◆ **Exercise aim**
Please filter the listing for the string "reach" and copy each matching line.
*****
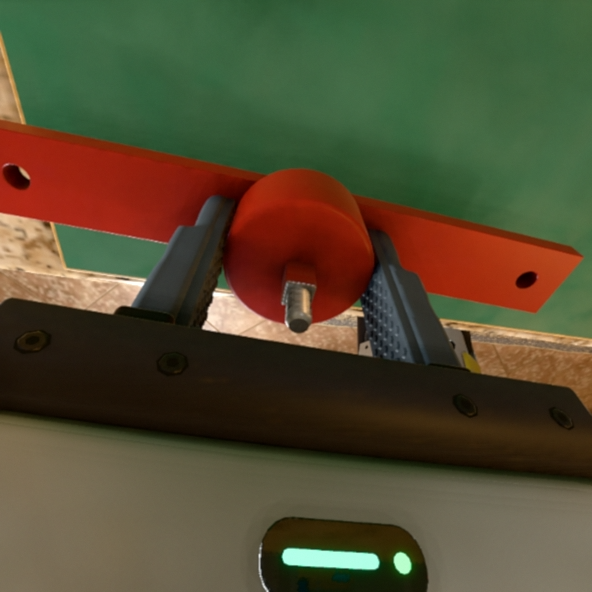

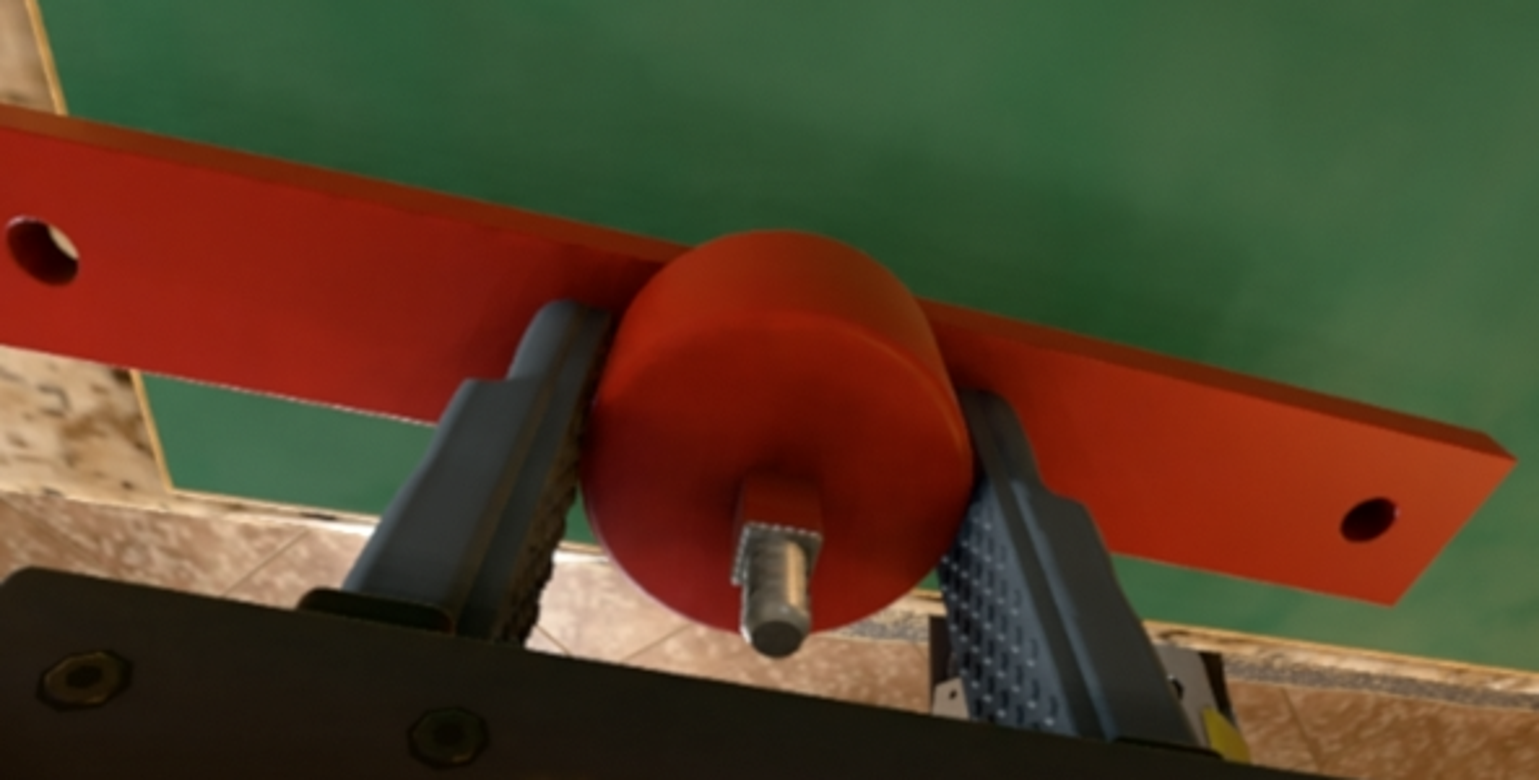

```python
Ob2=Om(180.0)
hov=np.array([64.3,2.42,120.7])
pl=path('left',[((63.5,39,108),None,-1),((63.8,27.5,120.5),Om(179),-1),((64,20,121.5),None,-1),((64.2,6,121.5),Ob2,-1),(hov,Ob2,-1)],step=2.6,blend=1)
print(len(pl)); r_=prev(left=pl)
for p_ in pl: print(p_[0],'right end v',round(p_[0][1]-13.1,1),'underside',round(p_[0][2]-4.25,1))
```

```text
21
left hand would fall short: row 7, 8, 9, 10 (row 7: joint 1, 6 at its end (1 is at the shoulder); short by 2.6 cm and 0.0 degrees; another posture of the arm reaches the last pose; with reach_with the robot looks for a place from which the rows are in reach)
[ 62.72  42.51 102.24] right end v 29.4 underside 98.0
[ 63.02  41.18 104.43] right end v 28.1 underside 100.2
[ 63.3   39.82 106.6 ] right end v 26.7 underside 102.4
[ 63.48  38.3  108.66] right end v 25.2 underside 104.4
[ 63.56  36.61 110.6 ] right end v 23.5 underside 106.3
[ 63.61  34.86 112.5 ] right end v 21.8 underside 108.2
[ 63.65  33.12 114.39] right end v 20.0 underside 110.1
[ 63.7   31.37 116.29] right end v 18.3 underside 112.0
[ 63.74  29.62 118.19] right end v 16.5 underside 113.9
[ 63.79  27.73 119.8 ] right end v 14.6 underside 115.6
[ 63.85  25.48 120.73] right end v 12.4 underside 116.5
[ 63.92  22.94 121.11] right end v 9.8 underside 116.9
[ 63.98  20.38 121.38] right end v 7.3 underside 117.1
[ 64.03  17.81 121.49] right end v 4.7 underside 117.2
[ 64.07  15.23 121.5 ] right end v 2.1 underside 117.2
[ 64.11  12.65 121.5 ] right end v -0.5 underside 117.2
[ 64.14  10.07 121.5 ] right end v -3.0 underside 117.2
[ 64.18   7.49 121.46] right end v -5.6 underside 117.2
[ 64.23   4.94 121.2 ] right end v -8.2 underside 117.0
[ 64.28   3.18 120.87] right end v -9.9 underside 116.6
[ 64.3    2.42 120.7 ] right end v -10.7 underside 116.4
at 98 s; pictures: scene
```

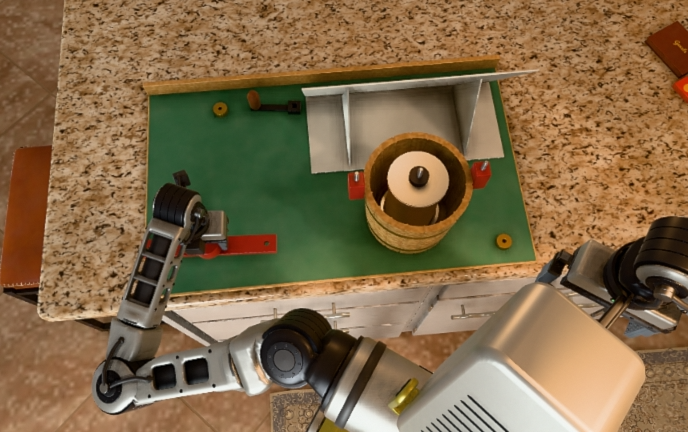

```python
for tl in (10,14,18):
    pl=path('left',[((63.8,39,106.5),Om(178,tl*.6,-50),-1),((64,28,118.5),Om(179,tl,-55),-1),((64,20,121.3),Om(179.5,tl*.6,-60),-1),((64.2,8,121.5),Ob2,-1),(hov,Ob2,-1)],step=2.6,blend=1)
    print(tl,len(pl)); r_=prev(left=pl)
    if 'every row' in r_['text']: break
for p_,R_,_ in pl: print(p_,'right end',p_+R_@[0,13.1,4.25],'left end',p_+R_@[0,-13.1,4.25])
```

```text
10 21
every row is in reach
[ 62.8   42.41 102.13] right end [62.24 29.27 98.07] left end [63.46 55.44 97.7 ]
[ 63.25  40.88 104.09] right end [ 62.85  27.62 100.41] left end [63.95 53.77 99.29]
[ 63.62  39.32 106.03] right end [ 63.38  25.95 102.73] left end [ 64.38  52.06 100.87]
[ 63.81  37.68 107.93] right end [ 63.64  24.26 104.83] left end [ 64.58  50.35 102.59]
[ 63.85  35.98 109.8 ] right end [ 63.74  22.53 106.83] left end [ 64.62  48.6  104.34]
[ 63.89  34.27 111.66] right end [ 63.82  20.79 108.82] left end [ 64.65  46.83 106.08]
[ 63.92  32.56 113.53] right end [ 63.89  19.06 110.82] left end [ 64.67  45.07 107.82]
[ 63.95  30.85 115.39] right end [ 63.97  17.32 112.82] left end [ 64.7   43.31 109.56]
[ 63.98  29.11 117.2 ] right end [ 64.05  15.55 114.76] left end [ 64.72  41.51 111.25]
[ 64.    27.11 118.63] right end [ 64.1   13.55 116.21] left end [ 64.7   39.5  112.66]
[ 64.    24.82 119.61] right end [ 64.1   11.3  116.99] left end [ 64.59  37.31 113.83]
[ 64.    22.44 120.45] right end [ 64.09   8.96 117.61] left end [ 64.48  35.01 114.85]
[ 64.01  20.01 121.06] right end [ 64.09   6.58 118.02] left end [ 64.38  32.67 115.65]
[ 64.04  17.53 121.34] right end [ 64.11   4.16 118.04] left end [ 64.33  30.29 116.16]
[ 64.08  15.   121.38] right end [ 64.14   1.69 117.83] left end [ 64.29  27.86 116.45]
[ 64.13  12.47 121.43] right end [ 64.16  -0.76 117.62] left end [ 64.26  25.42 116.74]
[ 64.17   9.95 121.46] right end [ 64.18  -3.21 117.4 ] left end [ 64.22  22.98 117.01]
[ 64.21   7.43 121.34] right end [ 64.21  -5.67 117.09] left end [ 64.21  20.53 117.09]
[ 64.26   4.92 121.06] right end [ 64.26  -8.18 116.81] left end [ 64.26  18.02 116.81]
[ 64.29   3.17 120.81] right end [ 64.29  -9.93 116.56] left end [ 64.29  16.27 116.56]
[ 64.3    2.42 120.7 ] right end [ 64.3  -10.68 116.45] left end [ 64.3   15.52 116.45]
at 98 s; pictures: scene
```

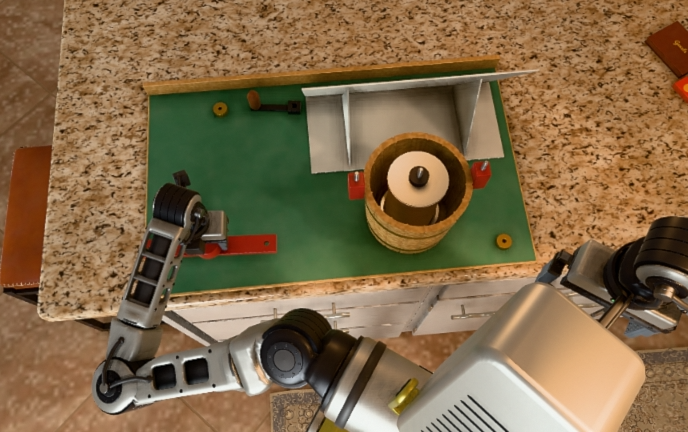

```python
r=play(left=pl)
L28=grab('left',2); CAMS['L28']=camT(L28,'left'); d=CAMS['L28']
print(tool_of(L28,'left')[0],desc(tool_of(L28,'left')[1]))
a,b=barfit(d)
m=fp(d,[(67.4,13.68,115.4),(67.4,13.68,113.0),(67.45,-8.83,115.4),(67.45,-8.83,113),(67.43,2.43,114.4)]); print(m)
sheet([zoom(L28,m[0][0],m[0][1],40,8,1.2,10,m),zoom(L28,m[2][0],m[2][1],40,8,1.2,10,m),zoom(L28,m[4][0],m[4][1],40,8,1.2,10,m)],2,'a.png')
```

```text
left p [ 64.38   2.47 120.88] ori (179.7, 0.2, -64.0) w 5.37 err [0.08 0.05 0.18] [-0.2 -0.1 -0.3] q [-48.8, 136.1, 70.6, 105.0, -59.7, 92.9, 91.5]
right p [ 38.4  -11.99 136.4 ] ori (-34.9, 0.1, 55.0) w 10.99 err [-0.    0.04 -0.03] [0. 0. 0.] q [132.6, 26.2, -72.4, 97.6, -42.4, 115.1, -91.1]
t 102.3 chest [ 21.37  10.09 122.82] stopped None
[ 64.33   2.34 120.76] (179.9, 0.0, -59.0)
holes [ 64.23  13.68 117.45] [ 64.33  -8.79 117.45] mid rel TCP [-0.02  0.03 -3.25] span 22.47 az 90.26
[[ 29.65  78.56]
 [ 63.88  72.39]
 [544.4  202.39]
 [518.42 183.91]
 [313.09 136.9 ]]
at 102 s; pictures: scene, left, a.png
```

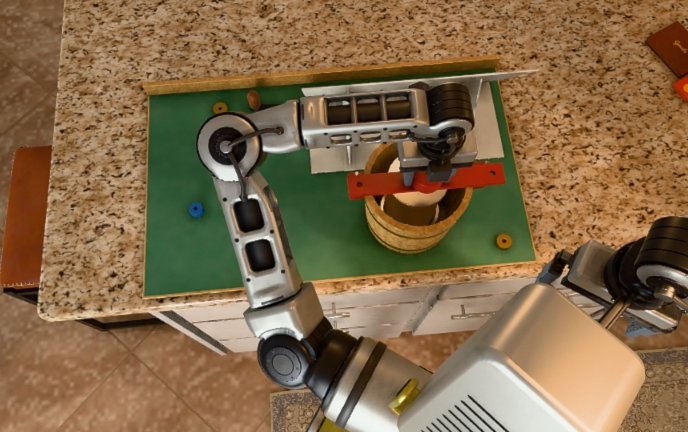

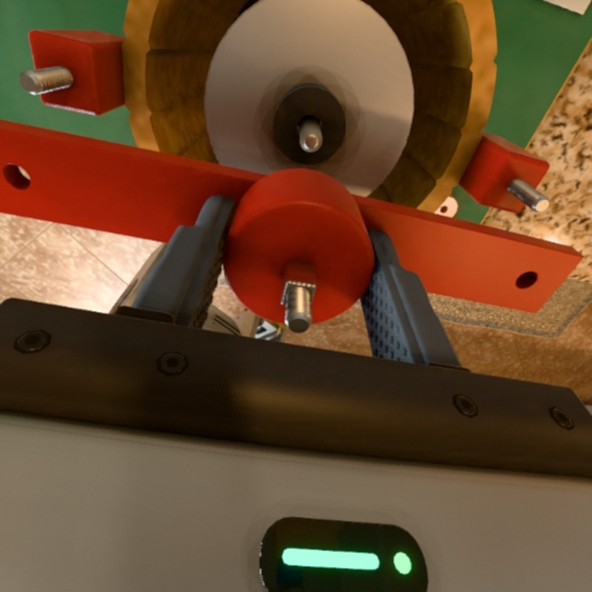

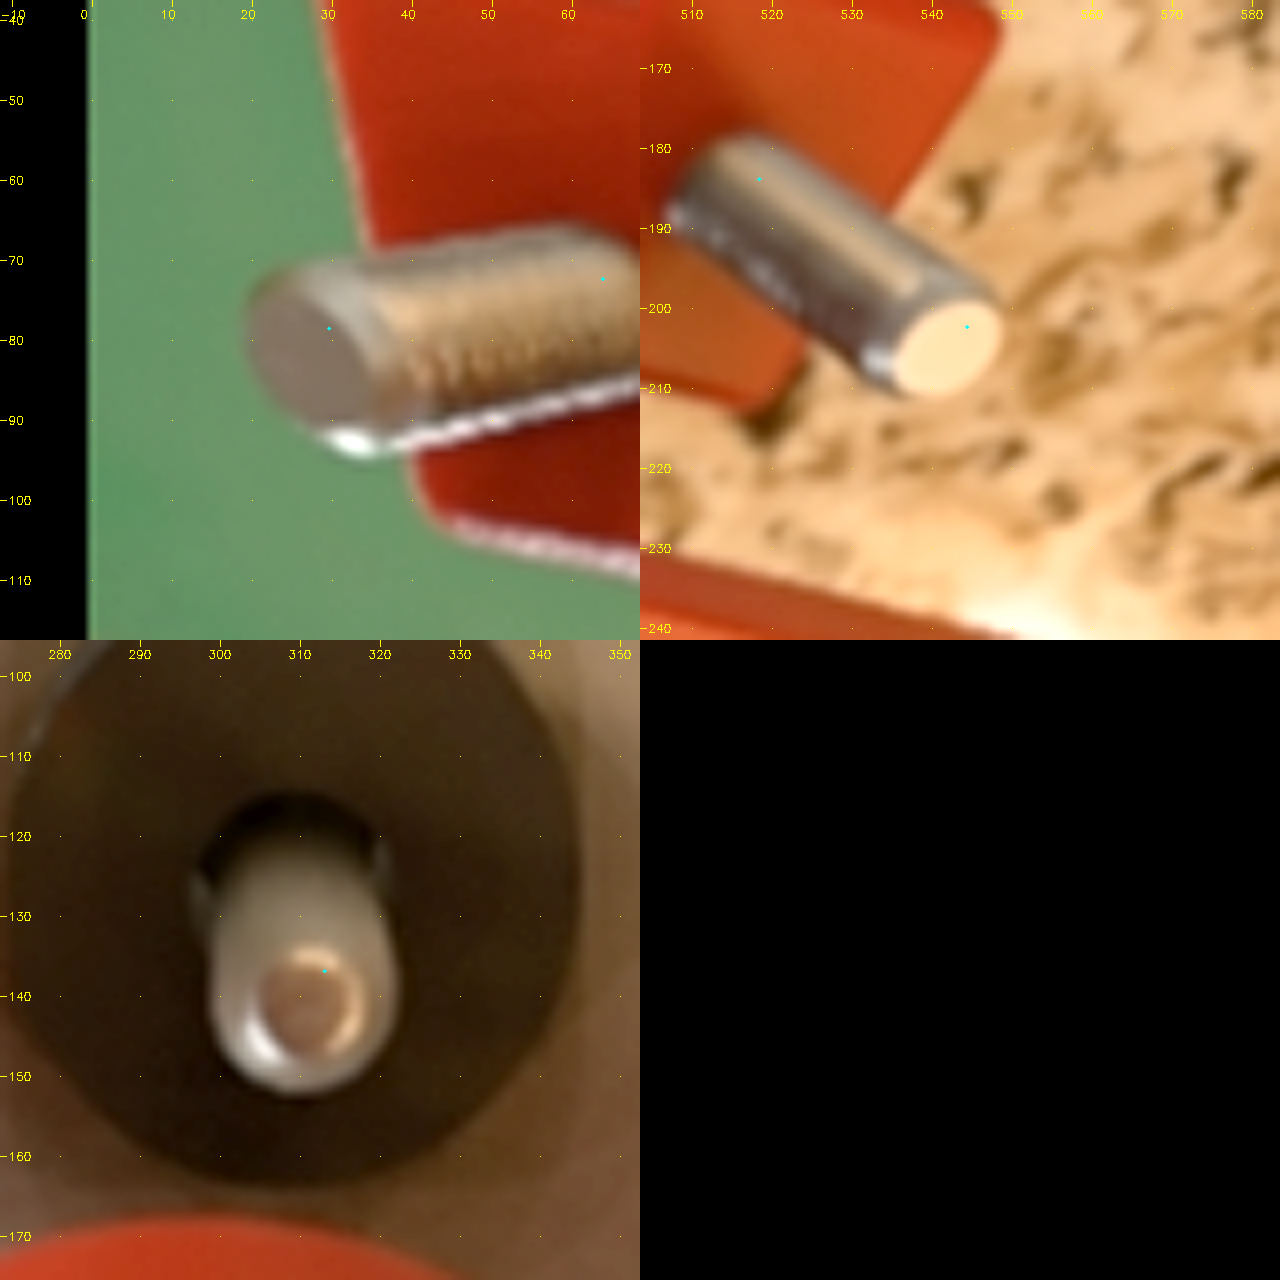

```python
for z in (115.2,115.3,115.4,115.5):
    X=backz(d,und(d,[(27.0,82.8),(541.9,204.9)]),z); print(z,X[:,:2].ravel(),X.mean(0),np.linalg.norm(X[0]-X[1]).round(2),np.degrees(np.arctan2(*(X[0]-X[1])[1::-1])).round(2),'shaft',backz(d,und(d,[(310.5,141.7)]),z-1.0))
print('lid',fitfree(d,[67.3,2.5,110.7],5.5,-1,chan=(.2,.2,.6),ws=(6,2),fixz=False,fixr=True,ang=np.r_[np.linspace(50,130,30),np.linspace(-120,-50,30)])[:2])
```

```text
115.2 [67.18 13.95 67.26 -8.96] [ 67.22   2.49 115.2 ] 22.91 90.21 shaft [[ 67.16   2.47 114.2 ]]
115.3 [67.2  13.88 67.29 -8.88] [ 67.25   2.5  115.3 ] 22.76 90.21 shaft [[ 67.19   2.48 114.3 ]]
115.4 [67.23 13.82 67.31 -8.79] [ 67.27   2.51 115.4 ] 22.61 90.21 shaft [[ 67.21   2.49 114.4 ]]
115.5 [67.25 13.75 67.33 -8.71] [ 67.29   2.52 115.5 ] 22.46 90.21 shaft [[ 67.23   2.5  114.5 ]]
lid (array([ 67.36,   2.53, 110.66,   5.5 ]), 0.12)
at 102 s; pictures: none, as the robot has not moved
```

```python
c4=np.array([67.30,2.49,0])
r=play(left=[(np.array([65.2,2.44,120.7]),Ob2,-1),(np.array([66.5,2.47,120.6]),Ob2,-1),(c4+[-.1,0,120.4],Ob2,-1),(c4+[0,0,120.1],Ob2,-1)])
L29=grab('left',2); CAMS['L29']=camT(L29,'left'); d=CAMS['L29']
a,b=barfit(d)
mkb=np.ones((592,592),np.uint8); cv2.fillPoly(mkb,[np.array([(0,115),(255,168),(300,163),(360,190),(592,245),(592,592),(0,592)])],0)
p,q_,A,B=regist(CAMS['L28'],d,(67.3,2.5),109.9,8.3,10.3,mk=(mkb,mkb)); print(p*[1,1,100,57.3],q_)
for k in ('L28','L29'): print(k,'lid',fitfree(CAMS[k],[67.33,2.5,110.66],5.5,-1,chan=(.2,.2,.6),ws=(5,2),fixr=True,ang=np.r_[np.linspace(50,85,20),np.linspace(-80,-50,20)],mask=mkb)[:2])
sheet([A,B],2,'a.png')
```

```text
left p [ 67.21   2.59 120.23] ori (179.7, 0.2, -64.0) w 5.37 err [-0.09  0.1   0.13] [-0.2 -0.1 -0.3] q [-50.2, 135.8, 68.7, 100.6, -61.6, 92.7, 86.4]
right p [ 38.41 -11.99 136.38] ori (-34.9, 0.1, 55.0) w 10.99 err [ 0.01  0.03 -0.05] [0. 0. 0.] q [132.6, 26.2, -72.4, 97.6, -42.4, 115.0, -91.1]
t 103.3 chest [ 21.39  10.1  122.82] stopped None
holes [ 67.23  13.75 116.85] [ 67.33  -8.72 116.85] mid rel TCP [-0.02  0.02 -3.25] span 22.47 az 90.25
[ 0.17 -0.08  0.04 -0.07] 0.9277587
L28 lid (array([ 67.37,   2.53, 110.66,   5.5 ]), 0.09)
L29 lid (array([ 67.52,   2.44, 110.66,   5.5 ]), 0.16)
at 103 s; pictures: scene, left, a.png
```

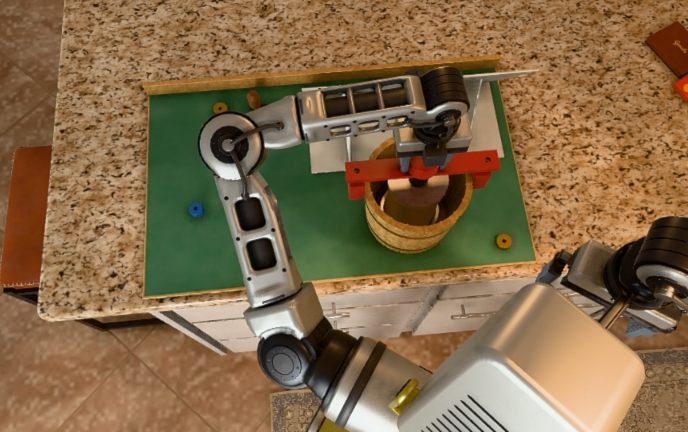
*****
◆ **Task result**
left hand would fall short: row 7, 8, 9, 10 (row 7: joint 1, 6 at its end (1 is at the shoulder); short by 2.6 cm and 0.0 degrees; another posture of the arm reaches the last pose; with reach_with the robot looks for a place from which the rows are in reach)
every row is in reach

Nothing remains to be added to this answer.